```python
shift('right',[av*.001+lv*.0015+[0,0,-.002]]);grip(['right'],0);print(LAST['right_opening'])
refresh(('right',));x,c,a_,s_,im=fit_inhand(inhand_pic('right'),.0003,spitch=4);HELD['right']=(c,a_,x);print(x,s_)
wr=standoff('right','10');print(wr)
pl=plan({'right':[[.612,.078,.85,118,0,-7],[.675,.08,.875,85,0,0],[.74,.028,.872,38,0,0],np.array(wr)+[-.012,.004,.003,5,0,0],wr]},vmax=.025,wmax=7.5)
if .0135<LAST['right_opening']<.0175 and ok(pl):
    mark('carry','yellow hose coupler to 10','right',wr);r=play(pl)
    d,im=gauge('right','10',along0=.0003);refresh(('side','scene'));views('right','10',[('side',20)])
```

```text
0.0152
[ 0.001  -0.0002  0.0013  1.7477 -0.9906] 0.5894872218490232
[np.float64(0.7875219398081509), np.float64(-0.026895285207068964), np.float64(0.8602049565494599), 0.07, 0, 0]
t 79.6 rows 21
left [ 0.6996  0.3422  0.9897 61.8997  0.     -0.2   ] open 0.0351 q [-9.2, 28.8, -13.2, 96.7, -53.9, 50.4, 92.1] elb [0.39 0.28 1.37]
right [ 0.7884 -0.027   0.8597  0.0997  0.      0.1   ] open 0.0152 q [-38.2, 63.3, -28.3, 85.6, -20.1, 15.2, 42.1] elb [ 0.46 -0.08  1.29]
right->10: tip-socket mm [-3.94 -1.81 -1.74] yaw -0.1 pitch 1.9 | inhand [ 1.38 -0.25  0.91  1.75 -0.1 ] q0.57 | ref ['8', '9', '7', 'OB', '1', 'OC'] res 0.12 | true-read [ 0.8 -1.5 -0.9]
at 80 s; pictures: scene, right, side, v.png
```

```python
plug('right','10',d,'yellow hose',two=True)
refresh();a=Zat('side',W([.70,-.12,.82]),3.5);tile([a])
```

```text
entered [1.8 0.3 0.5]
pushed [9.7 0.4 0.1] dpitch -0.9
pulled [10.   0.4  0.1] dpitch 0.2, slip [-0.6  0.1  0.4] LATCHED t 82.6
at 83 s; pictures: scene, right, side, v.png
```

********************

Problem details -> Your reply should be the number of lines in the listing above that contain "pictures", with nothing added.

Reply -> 2